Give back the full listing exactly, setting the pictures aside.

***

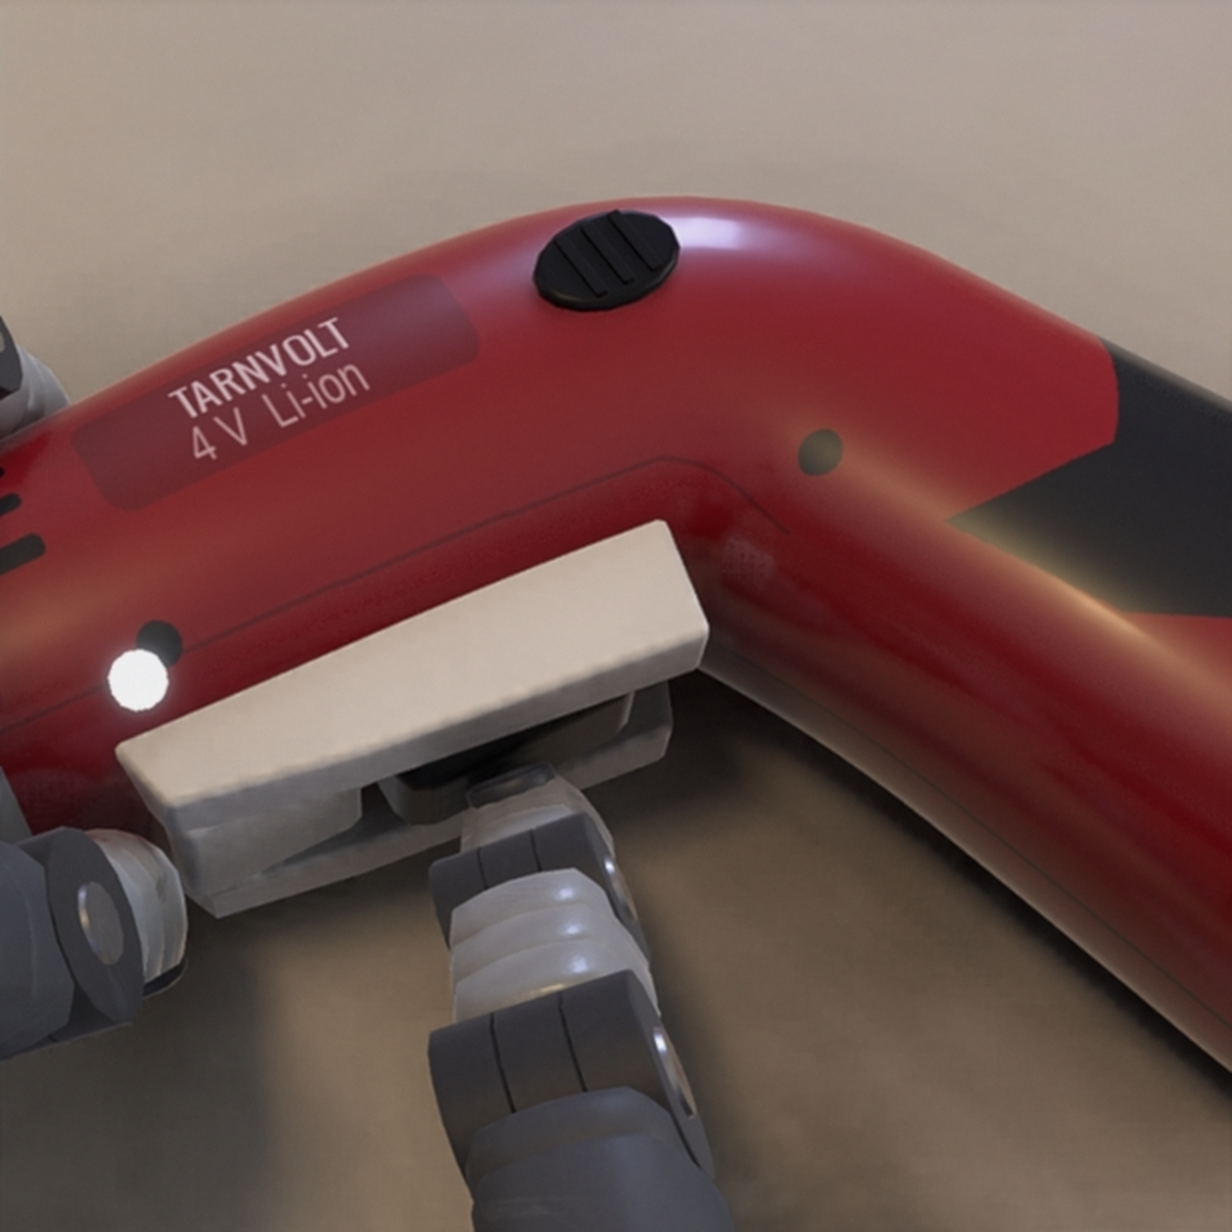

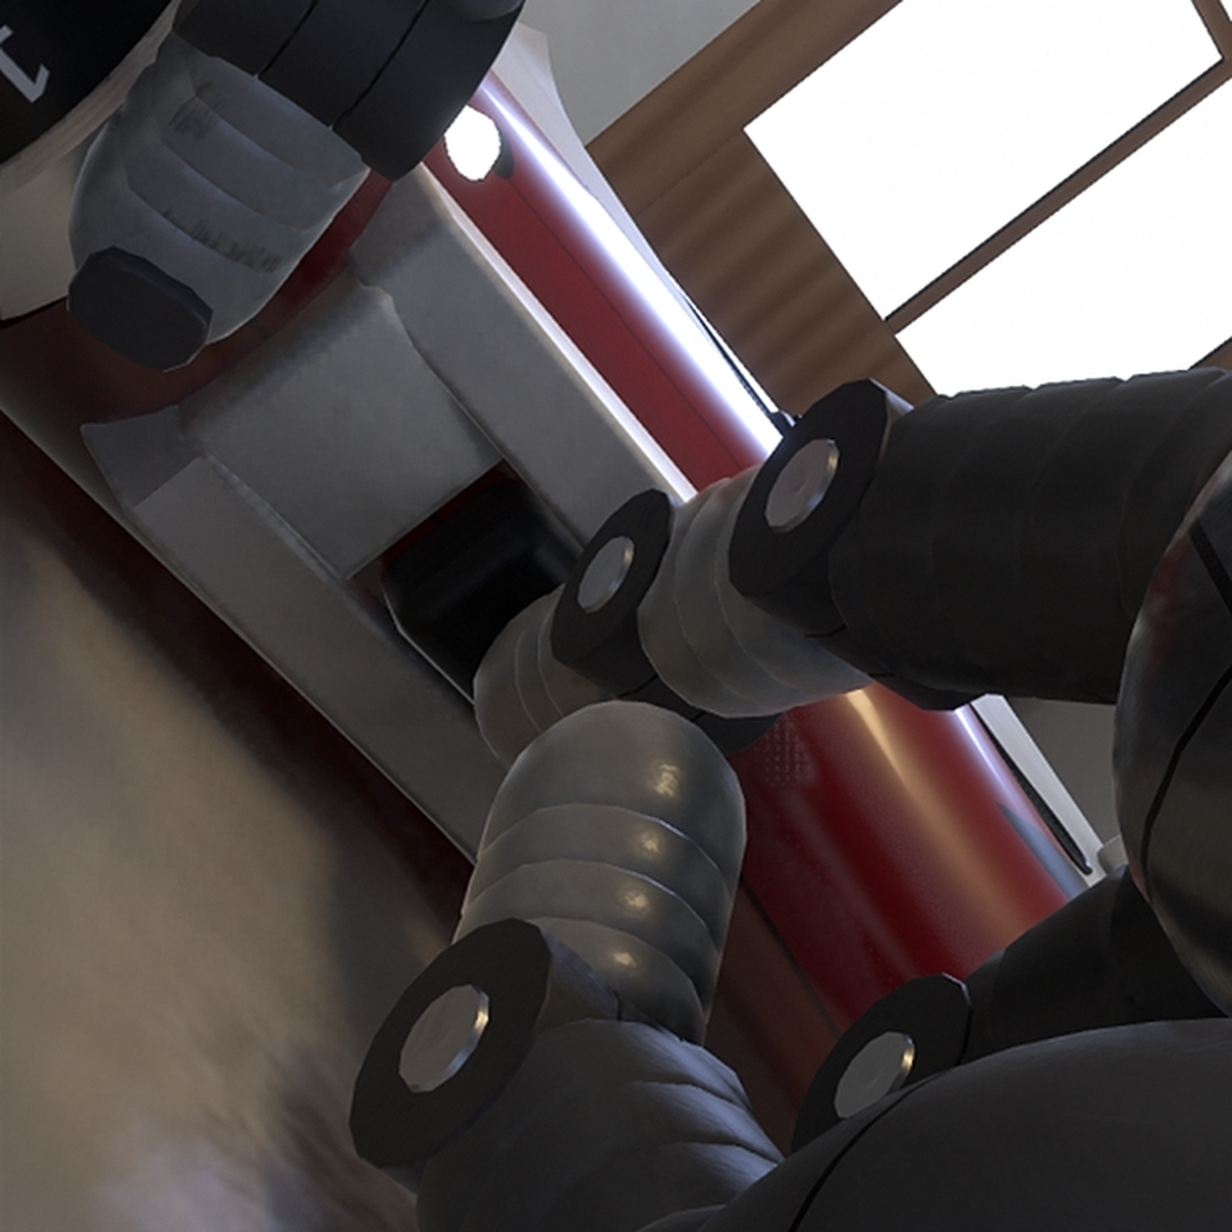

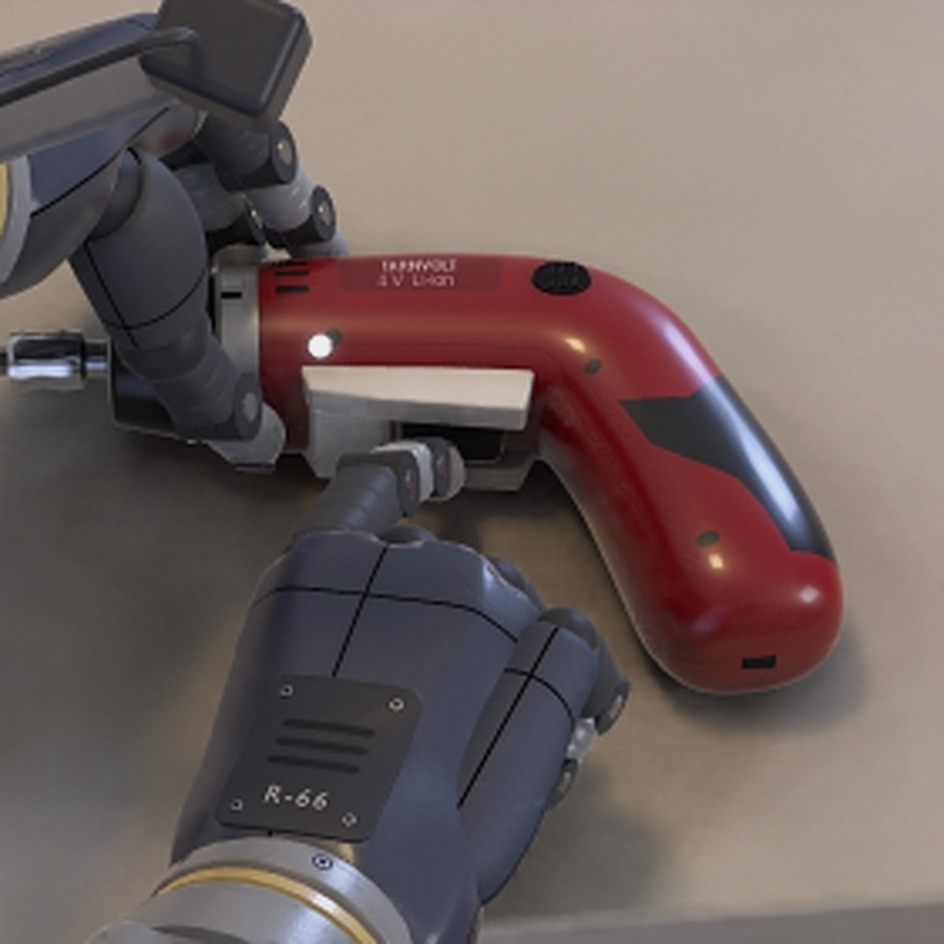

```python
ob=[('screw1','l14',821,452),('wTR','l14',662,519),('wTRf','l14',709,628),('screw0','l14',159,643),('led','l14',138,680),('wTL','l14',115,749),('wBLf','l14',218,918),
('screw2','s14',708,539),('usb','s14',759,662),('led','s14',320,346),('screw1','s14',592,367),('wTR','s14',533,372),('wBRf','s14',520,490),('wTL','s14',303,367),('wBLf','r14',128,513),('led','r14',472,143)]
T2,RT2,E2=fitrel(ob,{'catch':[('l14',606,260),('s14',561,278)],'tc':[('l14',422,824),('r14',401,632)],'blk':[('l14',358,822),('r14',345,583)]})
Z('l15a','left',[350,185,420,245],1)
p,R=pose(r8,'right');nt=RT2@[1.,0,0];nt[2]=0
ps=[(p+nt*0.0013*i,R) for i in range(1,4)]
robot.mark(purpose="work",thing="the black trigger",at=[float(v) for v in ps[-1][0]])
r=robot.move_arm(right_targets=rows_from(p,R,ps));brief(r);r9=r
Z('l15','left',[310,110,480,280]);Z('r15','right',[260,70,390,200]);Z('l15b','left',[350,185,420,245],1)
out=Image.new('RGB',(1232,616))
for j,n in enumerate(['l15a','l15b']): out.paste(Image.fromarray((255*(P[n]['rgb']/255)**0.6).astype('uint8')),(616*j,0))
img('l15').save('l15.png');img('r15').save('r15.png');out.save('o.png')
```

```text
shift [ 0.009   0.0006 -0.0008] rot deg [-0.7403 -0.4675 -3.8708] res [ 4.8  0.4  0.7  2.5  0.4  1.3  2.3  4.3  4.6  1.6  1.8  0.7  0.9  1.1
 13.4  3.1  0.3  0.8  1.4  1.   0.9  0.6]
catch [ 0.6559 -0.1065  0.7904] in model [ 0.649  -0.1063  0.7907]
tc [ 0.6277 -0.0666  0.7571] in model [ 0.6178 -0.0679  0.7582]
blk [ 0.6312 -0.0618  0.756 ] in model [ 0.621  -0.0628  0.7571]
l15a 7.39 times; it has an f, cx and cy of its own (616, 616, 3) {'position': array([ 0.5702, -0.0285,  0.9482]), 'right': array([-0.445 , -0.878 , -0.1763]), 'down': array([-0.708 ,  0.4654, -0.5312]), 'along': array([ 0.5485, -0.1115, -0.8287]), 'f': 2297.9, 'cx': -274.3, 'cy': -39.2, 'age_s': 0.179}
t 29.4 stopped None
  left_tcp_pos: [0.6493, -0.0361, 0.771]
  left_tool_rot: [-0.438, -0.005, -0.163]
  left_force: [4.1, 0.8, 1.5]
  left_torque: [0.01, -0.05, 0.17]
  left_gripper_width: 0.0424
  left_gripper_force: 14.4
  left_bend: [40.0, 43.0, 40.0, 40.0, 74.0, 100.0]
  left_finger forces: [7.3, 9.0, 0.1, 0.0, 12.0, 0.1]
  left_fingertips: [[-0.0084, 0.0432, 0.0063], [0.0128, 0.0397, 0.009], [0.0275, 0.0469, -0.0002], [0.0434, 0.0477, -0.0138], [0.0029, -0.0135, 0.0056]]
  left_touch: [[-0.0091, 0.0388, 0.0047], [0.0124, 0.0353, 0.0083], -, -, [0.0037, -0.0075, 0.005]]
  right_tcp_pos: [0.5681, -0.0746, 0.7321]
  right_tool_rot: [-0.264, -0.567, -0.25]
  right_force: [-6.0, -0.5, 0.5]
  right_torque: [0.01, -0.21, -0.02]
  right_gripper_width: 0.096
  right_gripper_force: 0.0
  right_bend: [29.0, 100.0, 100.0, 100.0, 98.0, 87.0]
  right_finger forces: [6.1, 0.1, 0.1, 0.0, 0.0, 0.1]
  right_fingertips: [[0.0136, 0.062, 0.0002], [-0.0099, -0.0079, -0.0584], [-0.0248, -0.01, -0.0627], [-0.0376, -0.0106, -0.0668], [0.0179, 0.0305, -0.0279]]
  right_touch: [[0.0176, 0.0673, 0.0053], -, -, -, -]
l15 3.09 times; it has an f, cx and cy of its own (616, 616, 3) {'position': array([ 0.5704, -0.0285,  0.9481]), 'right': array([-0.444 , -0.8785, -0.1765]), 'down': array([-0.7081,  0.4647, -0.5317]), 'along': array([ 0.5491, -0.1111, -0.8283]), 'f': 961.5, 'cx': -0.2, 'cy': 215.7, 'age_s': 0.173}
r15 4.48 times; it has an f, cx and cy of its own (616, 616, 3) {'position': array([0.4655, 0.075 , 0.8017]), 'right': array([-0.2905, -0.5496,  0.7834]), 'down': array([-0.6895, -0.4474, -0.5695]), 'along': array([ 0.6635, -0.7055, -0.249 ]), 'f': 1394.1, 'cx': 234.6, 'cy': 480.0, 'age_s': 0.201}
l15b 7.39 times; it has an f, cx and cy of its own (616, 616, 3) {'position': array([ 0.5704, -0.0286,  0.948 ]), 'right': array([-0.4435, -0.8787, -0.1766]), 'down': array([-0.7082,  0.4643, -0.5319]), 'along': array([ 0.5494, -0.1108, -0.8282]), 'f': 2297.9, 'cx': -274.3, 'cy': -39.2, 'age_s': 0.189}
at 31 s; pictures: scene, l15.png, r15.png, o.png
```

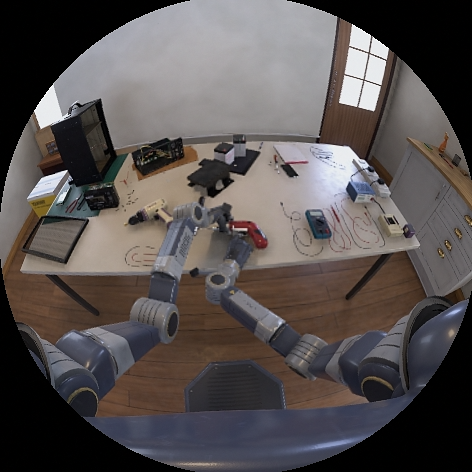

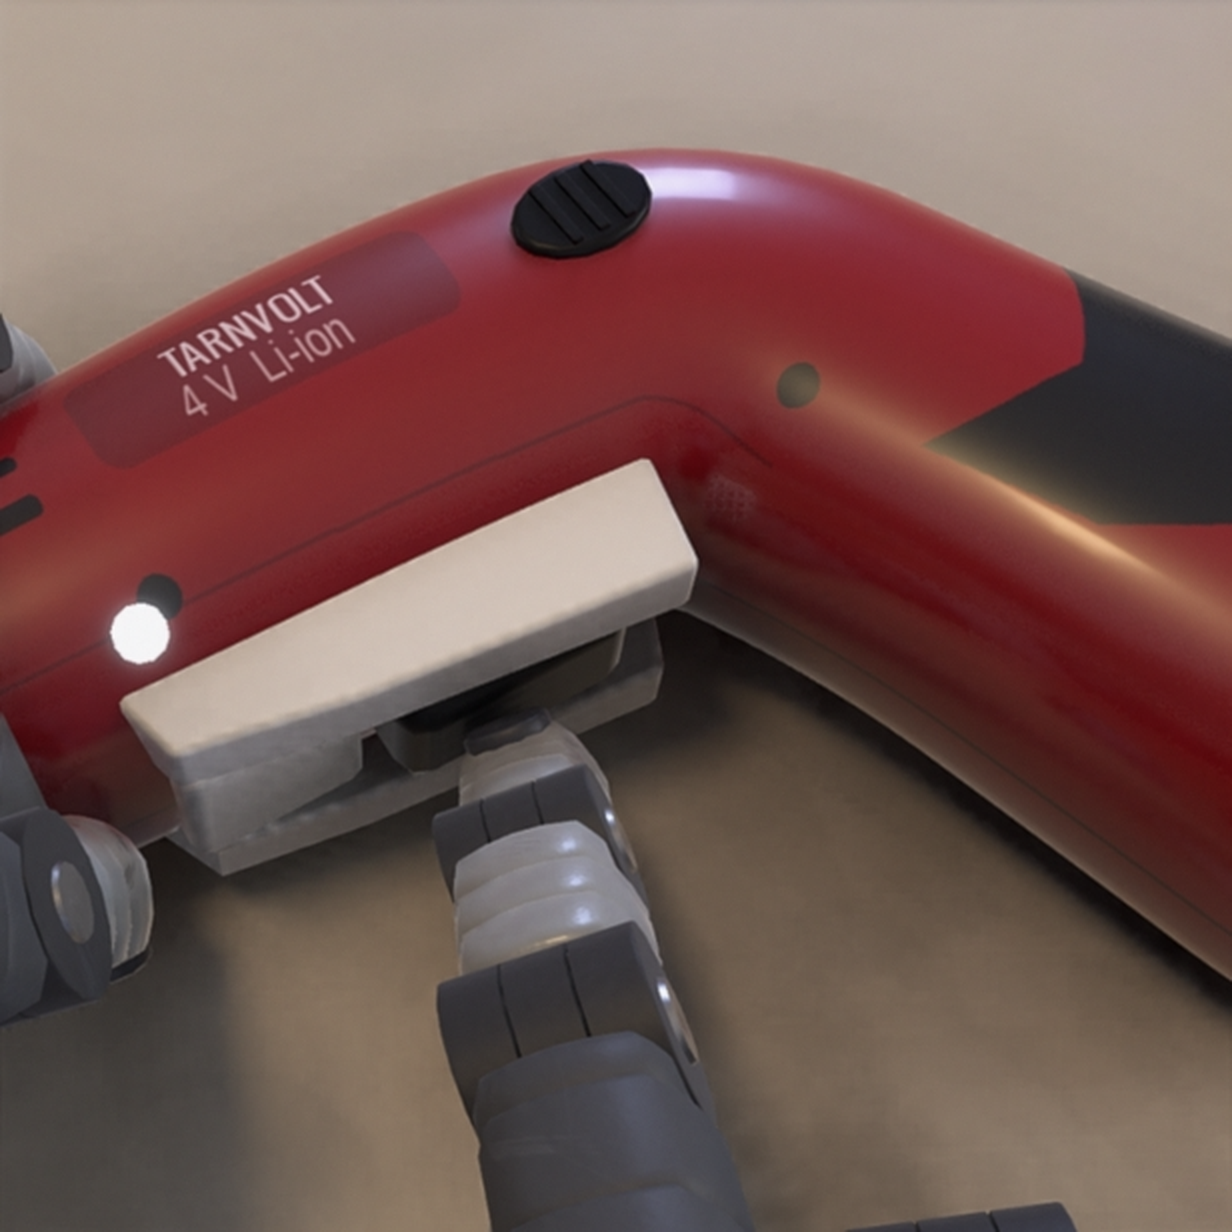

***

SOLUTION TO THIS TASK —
```python
ob=[('screw1','l14',821,452),('wTR','l14',662,519),('wTRf','l14',709,628),('screw0','l14',159,643),('led','l14',138,680),('wTL','l14',115,749),('wBLf','l14',218,918),
('screw2','s14',708,539),('usb','s14',759,662),('led','s14',320,346),('screw1','s14',592,367),('wTR','s14',533,372),('wBRf','s14',520,490),('wTL','s14',303,367),('wBLf','r14',128,513),('led','r14',472,143)]
T2,RT2,E2=fitrel(ob,{'catch':[('l14',606,260),('s14',561,278)],'tc':[('l14',422,824),('r14',401,632)],'blk':[('l14',358,822),('r14',345,583)]})
Z('l15a','left',[350,185,420,245],1)
p,R=pose(r8,'right');nt=RT2@[1.,0,0];nt[2]=0
ps=[(p+nt*0.0013*i,R) for i in range(1,4)]
robot.mark(purpose="work",thing="the black trigger",at=[float(v) for v in ps[-1][0]])
r=robot.move_arm(right_targets=rows_from(p,R,ps));brief(r);r9=r
Z('l15','left',[310,110,480,280]);Z('r15','right',[260,70,390,200]);Z('l15b','left',[350,185,420,245],1)
out=Image.new('RGB',(1232,616))
for j,n in enumerate(['l15a','l15b']): out.paste(Image.fromarray((255*(P[n]['rgb']/255)**0.6).astype('uint8')),(616*j,0))
img('l15').save('l15.png');img('r15').save('r15.png');out.save('o.png')
```

```text
shift [ 0.009   0.0006 -0.0008] rot deg [-0.7403 -0.4675 -3.8708] res [ 4.8  0.4  0.7  2.5  0.4  1.3  2.3  4.3  4.6  1.6  1.8  0.7  0.9  1.1
 13.4  3.1  0.3  0.8  1.4  1.   0.9  0.6]
catch [ 0.6559 -0.1065  0.7904] in model [ 0.649  -0.1063  0.7907]
tc [ 0.6277 -0.0666  0.7571] in model [ 0.6178 -0.0679  0.7582]
blk [ 0.6312 -0.0618  0.756 ] in model [ 0.621  -0.0628  0.7571]
l15a 7.39 times; it has an f, cx and cy of its own (616, 616, 3) {'position': array([ 0.5702, -0.0285,  0.9482]), 'right': array([-0.445 , -0.878 , -0.1763]), 'down': array([-0.708 ,  0.4654, -0.5312]), 'along': array([ 0.5485, -0.1115, -0.8287]), 'f': 2297.9, 'cx': -274.3, 'cy': -39.2, 'age_s': 0.179}
t 29.4 stopped None
  left_tcp_pos: [0.6493, -0.0361, 0.771]
  left_tool_rot: [-0.438, -0.005, -0.163]
  left_force: [4.1, 0.8, 1.5]
  left_torque: [0.01, -0.05, 0.17]
  left_gripper_width: 0.0424
  left_gripper_force: 14.4
  left_bend: [40.0, 43.0, 40.0, 40.0, 74.0, 100.0]
  left_finger forces: [7.3, 9.0, 0.1, 0.0, 12.0, 0.1]
  left_fingertips: [[-0.0084, 0.0432, 0.0063], [0.0128, 0.0397, 0.009], [0.0275, 0.0469, -0.0002], [0.0434, 0.0477, -0.0138], [0.0029, -0.0135, 0.0056]]
  left_touch: [[-0.0091, 0.0388, 0.0047], [0.0124, 0.0353, 0.0083], -, -, [0.0037, -0.0075, 0.005]]
  right_tcp_pos: [0.5681, -0.0746, 0.7321]
  right_tool_rot: [-0.264, -0.567, -0.25]
  right_force: [-6.0, -0.5, 0.5]
  right_torque: [0.01, -0.21, -0.02]
  right_gripper_width: 0.096
  right_gripper_force: 0.0
  right_bend: [29.0, 100.0, 100.0, 100.0, 98.0, 87.0]
  right_finger forces: [6.1, 0.1, 0.1, 0.0, 0.0, 0.1]
  right_fingertips: [[0.0136, 0.062, 0.0002], [-0.0099, -0.0079, -0.0584], [-0.0248, -0.01, -0.0627], [-0.0376, -0.0106, -0.0668], [0.0179, 0.0305, -0.0279]]
  right_touch: [[0.0176, 0.0673, 0.0053], -, -, -, -]
l15 3.09 times; it has an f, cx and cy of its own (616, 616, 3) {'position': array([ 0.5704, -0.0285,  0.9481]), 'right': array([-0.444 , -0.8785, -0.1765]), 'down': array([-0.7081,  0.4647, -0.5317]), 'along': array([ 0.5491, -0.1111, -0.8283]), 'f': 961.5, 'cx': -0.2, 'cy': 215.7, 'age_s': 0.173}
r15 4.48 times; it has an f, cx and cy of its own (616, 616, 3) {'position': array([0.4655, 0.075 , 0.8017]), 'right': array([-0.2905, -0.5496,  0.7834]), 'down': array([-0.6895, -0.4474, -0.5695]), 'along': array([ 0.6635, -0.7055, -0.249 ]), 'f': 1394.1, 'cx': 234.6, 'cy': 480.0, 'age_s': 0.201}
l15b 7.39 times; it has an f, cx and cy of its own (616, 616, 3) {'position': array([ 0.5704, -0.0286,  0.948 ]), 'right': array([-0.4435, -0.8787, -0.1766]), 'down': array([-0.7082,  0.4643, -0.5319]), 'along': array([ 0.5494, -0.1108, -0.8282]), 'f': 2297.9, 'cx': -274.3, 'cy': -39.2, 'age_s': 0.189}
at 31 s; pictures: scene, l15.png, r15.png, o.png
```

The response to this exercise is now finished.